A plate of good Bolognese at the museum’s resto bar at Serdika, for example, costs around BGN8. The same plate will cost you around EUR8 at the Italian resto I frequent in Berlin. But a leva is half a euro, so it’s like getting a 50% discount! Another thing I love about Sofia is how the metro connects to the airport. It takes no longer than half an hour to reach the core of the city center from there, and without hassles! The cars are also clean, although the doors open and close a little too loudly and violently.


I got off at Serdika at around 10 PM. The city center is photogenic at night, all lit up and shit. I decided to have that late Bolognese fix before heading over to my Airbnb place. From Serdika, almost every tourist attraction is within walking distance. Most of them are places for religious worship. The Sveta Petka Church, for instance, was the first one I saw as I crossed the street after hopping off the subway. It’s a really small church the size of a big room, but it was obviously closed that late in the evening.


Behind it is a square surrounded by the classy façade of the Council of Ministers to the left, as well as two more buildings to the right and to the north which boast the same architectural style. At the square you’ll see these curious looking glass domes on the ground which actually serve as the roof of an underground attraction that features ruins. Remember that this city has a really long history as part of two or more empires, although the communist influence from a few decades back proves to be more prevalent.


As I crossed the street to the National Archaeological Museum’s resto, I was greeted by a dancing fountain lit in different colors. That was cute. I was hungry. Finding the tram afterwards was a bit of a challenge, but it did give me the opportunity to see the Palace of Justice at night. It looks more impressive under sunlight, though, because the two black lions guarding it are clearly visible and in stark contrast to the pale white portico. End of story, time for bed. Having six hours of freedom the next morning, I took a stroll.


As I ended my shift right after lunch on a Saturday afternoon, I decided to go straight to Boyana Church, which is a UNESCO World Heritage Site. All it took was a fifteen-minute bus ride from my Airbnb place plus a ten-minute uphill hike. Did I mention that the buses had WiFi? Impressive, Sofia. Very impressive. It was very helpful in loading Google Maps. Most people combine this trip to Boyana with a trek up Vitosha, given the proximity. I did have the time, but neither energy nor willpower. Next time?
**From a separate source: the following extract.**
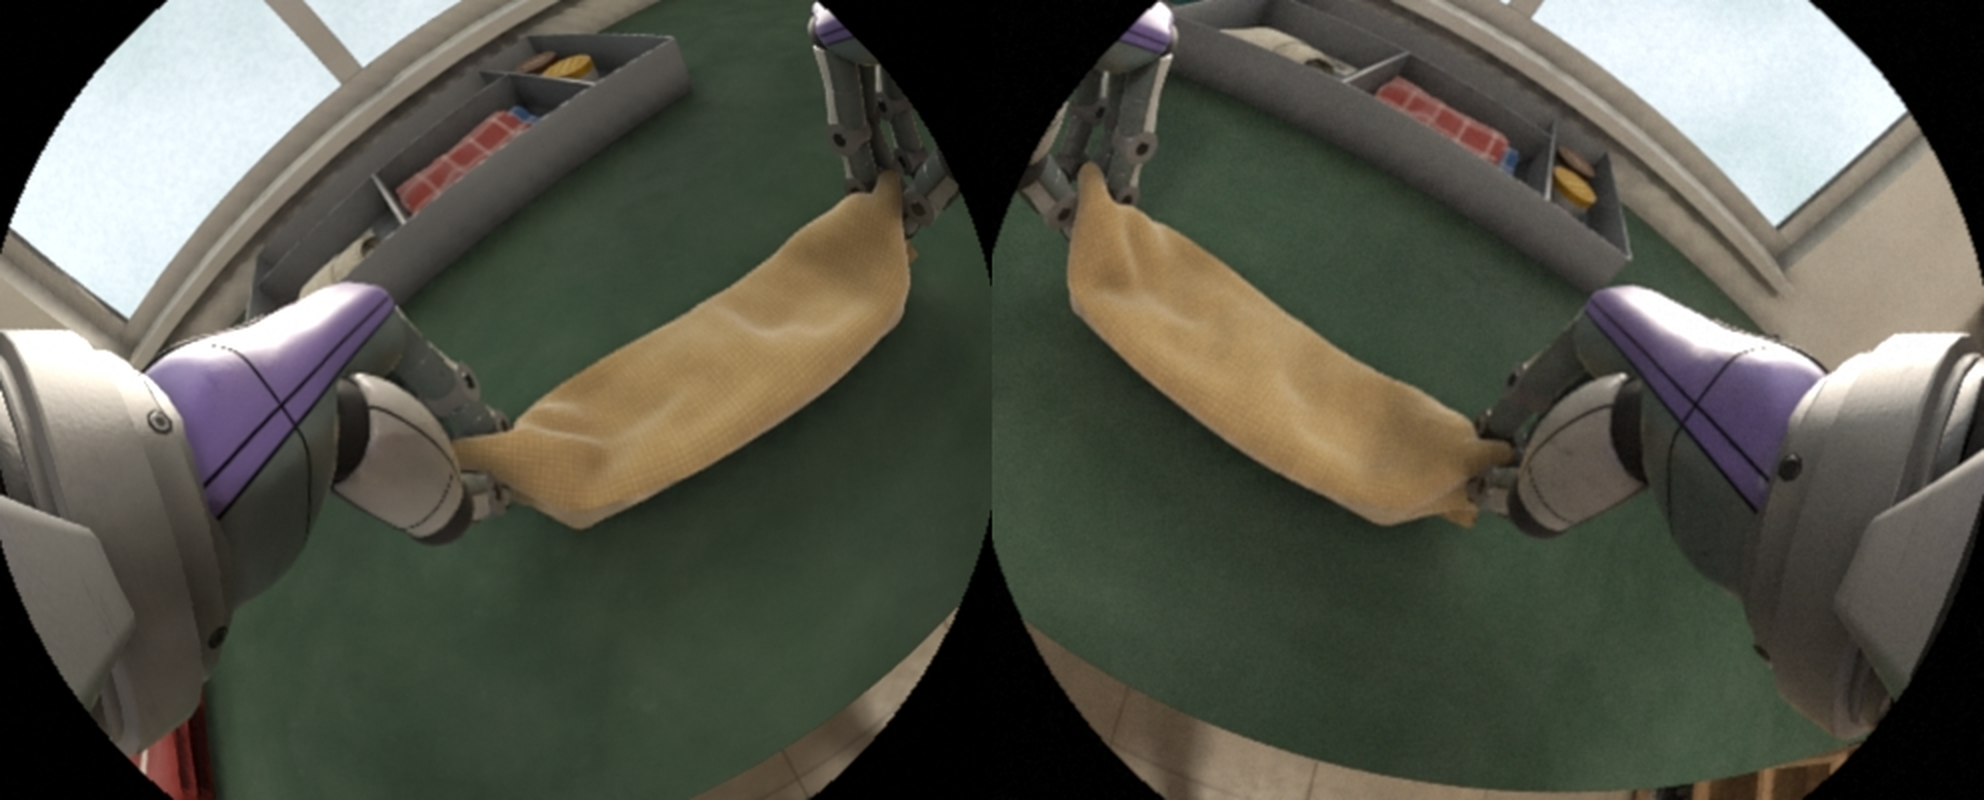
In fact, that is one of Sofia’s claim to fame aside from its many elegant buildings. Vitosha is easily reachable from the city center and that mountain has its own ski resort. Winter sports are really not my thing, figure skating aside of course. If you like skiing, then Sofia is probably a good choice. But let’s go back to the church and how it works. Is it worth your time? It costs BGN10 (~PHP275) to get in, but I paid only BGN2 (~PHP55) thanks to my university ID. What follows is a queue similar to roller coaster rides.
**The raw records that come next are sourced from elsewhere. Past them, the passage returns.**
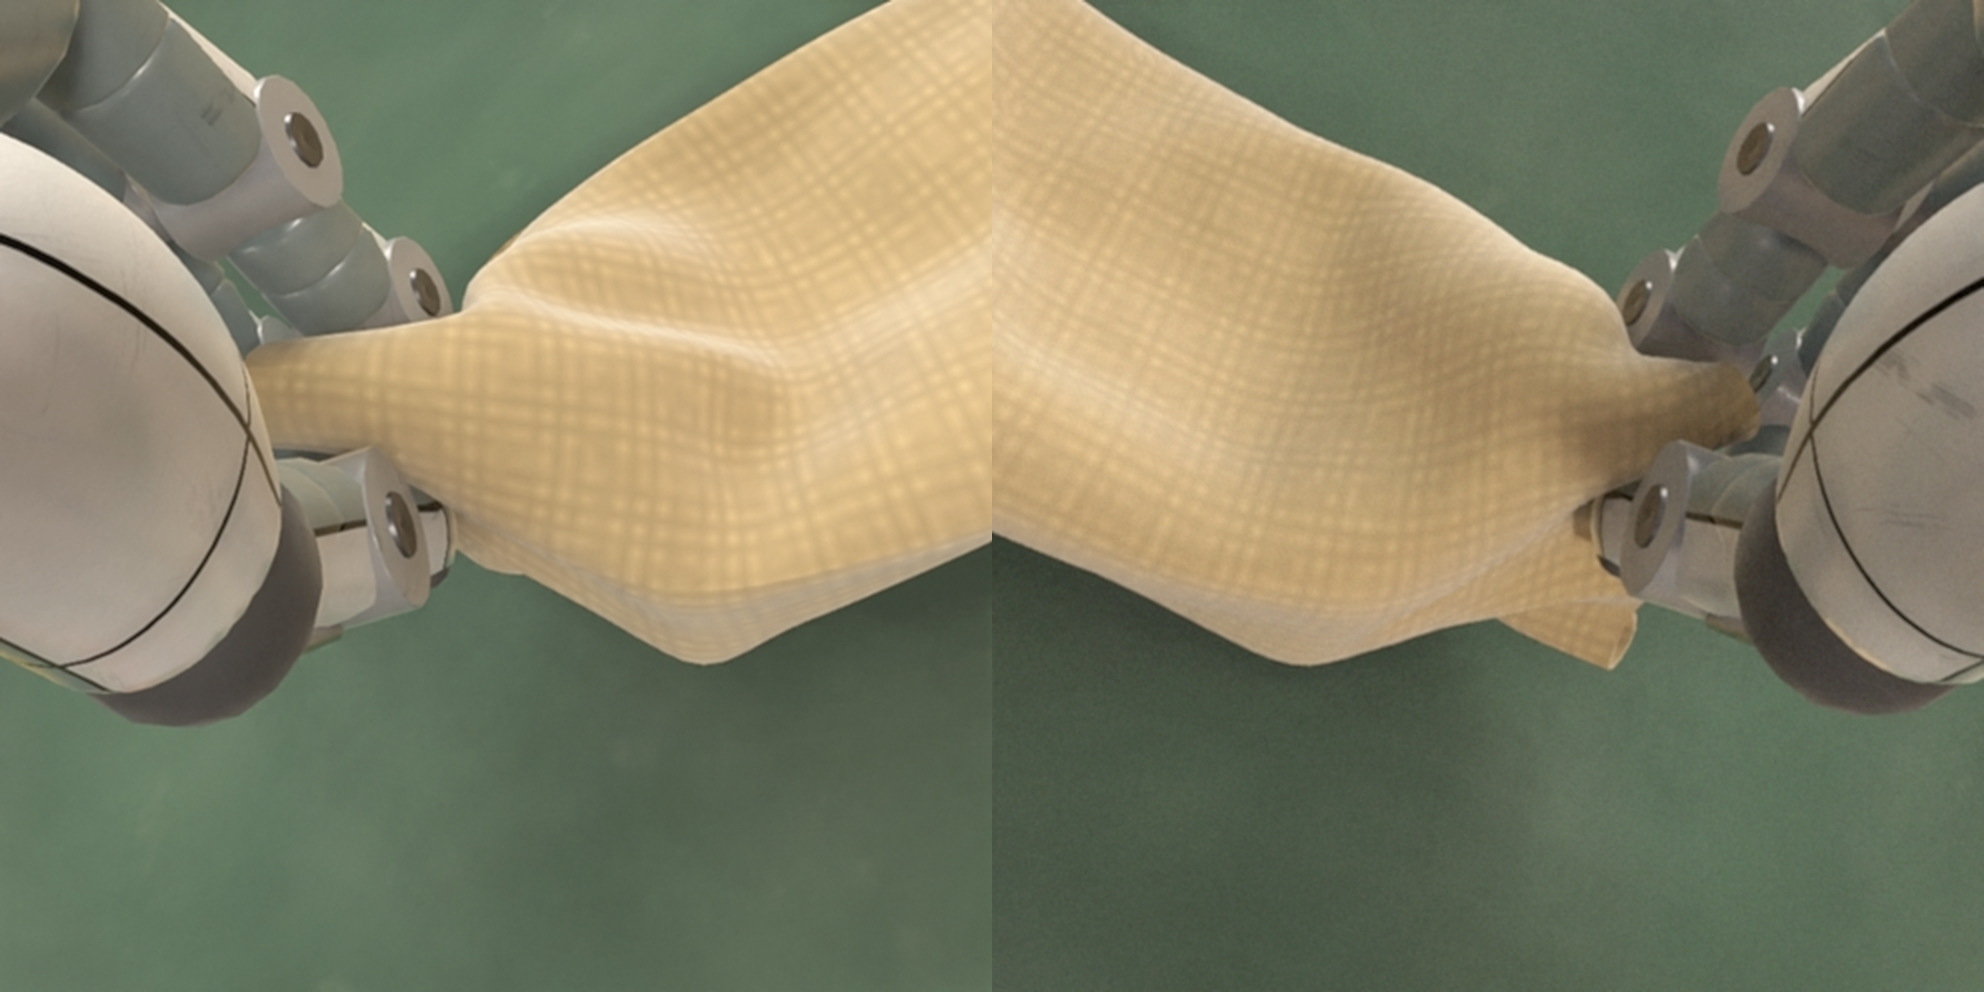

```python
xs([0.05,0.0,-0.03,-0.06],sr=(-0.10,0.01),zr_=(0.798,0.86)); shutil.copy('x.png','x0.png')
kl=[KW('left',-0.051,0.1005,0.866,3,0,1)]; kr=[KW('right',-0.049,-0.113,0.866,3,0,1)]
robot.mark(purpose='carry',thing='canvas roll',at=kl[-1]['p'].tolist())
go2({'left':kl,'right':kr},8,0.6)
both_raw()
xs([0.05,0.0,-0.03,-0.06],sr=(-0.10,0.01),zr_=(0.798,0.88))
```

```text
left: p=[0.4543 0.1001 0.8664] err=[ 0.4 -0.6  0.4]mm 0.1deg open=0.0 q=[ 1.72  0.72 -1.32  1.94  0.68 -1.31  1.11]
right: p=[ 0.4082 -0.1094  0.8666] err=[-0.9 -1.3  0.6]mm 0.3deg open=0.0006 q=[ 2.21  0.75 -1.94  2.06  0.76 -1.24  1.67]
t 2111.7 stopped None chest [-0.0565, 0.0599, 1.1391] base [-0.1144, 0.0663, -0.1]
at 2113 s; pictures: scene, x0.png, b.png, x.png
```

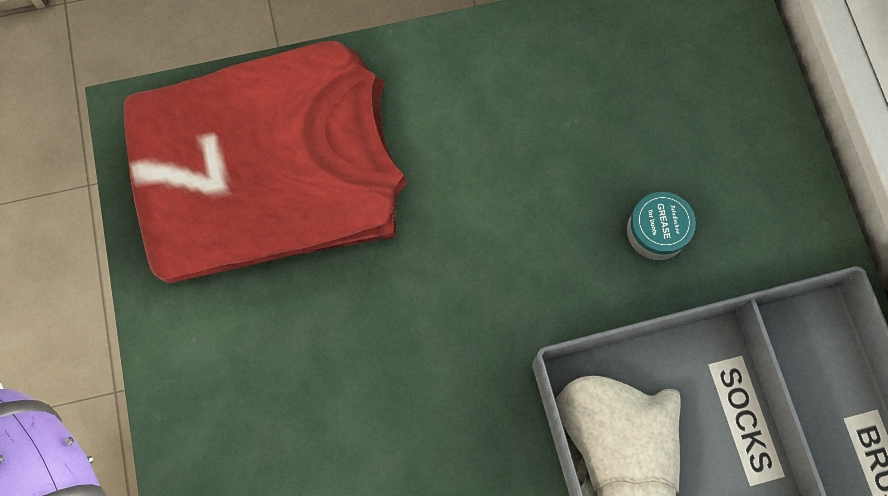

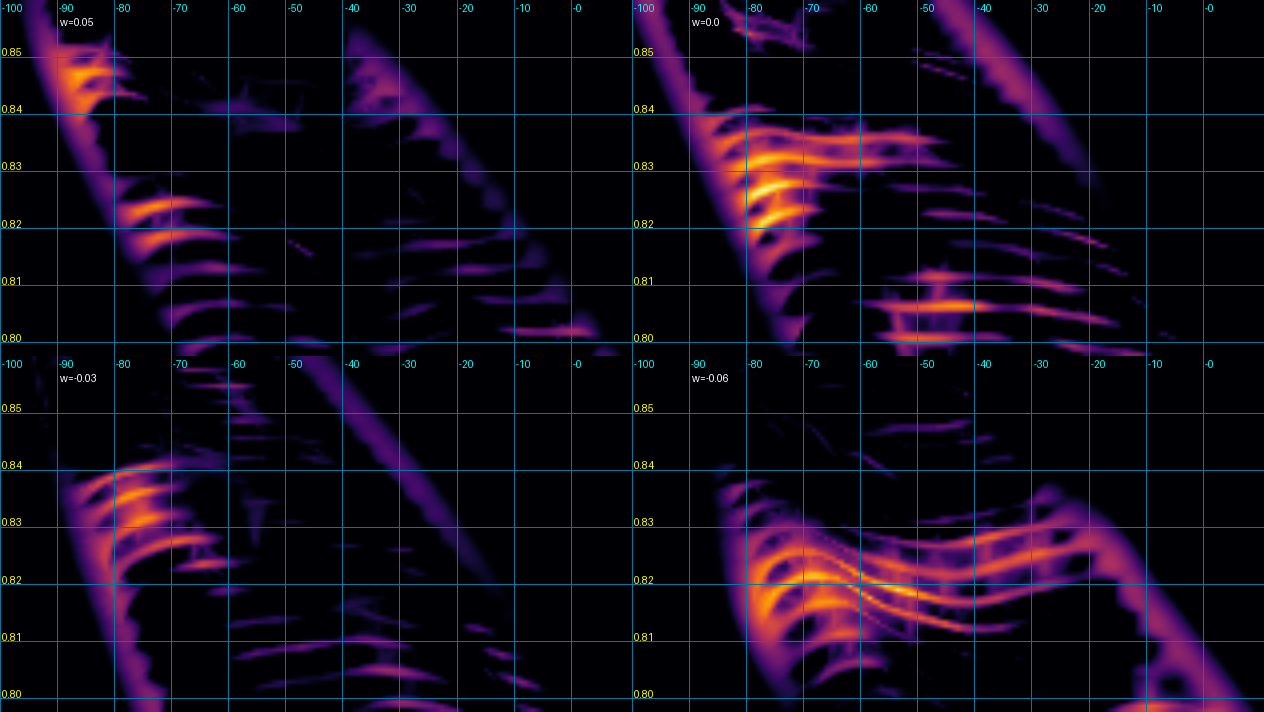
No, they don’t offer a fast pass. What happens is that only eight people are allowed inside the church, and one group gets 10 minutes tops. I was there at around 12:30 PM but didn’t get in until 1 PM, which wasn’t a bad deal. You might get bored exploring the vicinity while waiting for your turn because it’s just a small complex. New groups also arrive every ten minutes or so, which means leaving the line could mean getting banished to the end of it once you get back there again. Did I mention that the church is small?
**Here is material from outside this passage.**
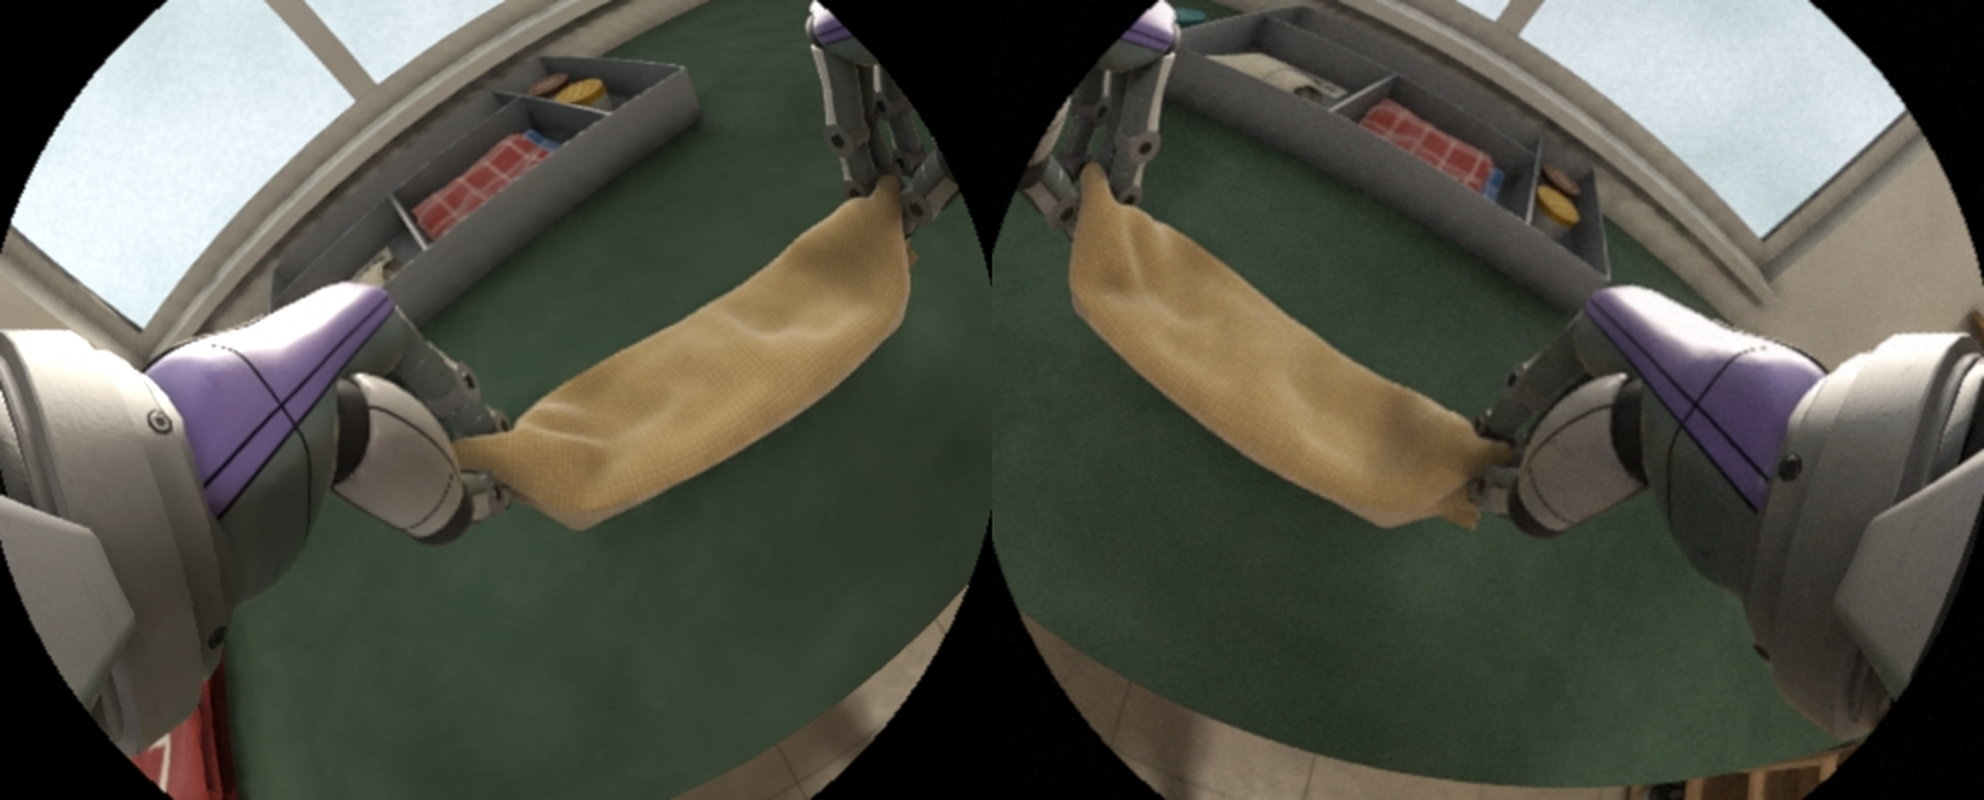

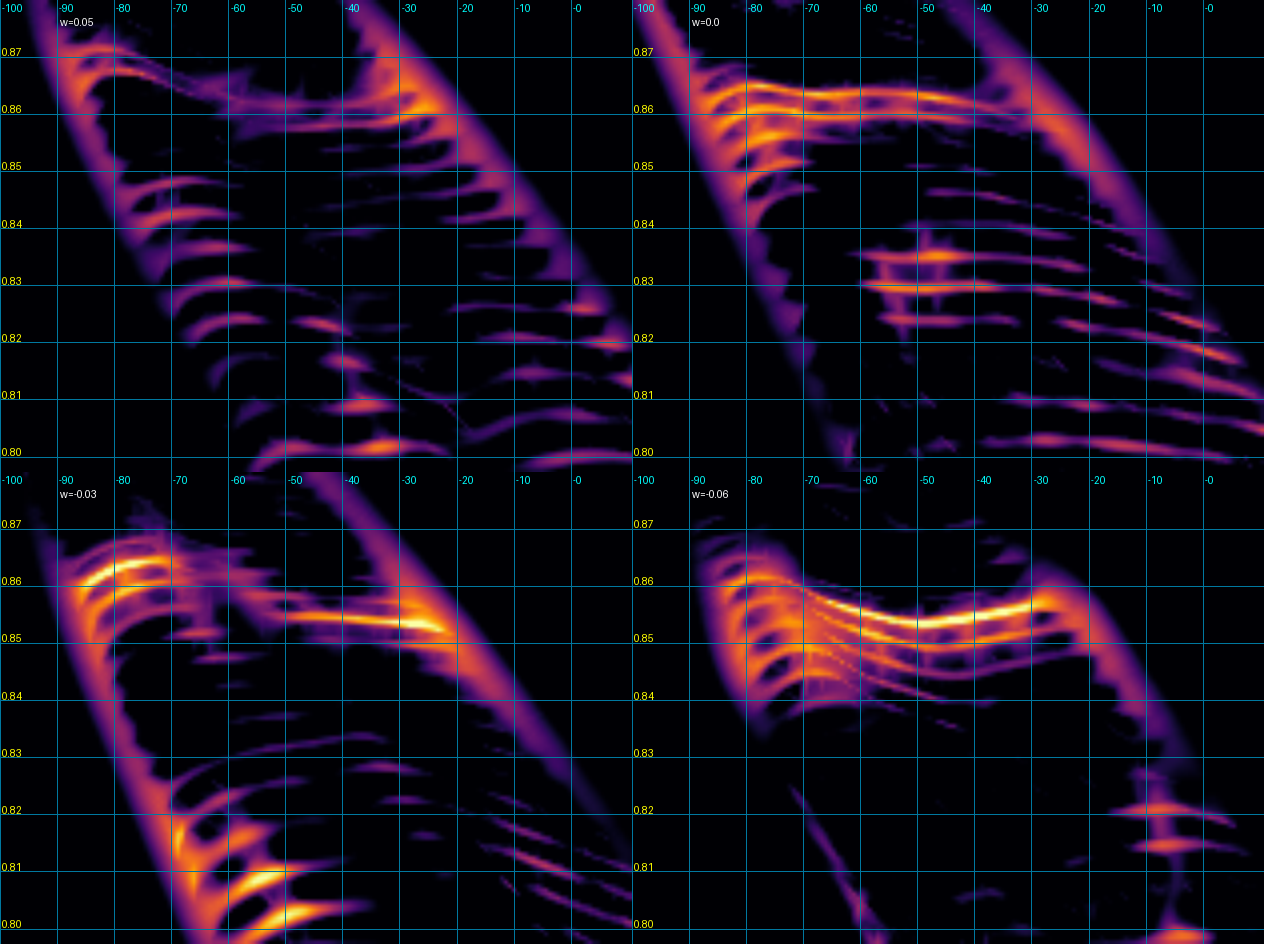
It has, like, three chambers. The first one serves like a foyer with a few excavated murals on display. The second chamber has more murals preserved on the walls and the ceilings themselves. Again, I am not a huge fan of the arts. You’ll get a good deal out of this experience if you have some knowledge of religious art from the Byzantine era. But the church boasts a collection of murals from different periods, hence the inclusion on the UNESCO World Heritage List. Unfortunately, photography is not allowed inside.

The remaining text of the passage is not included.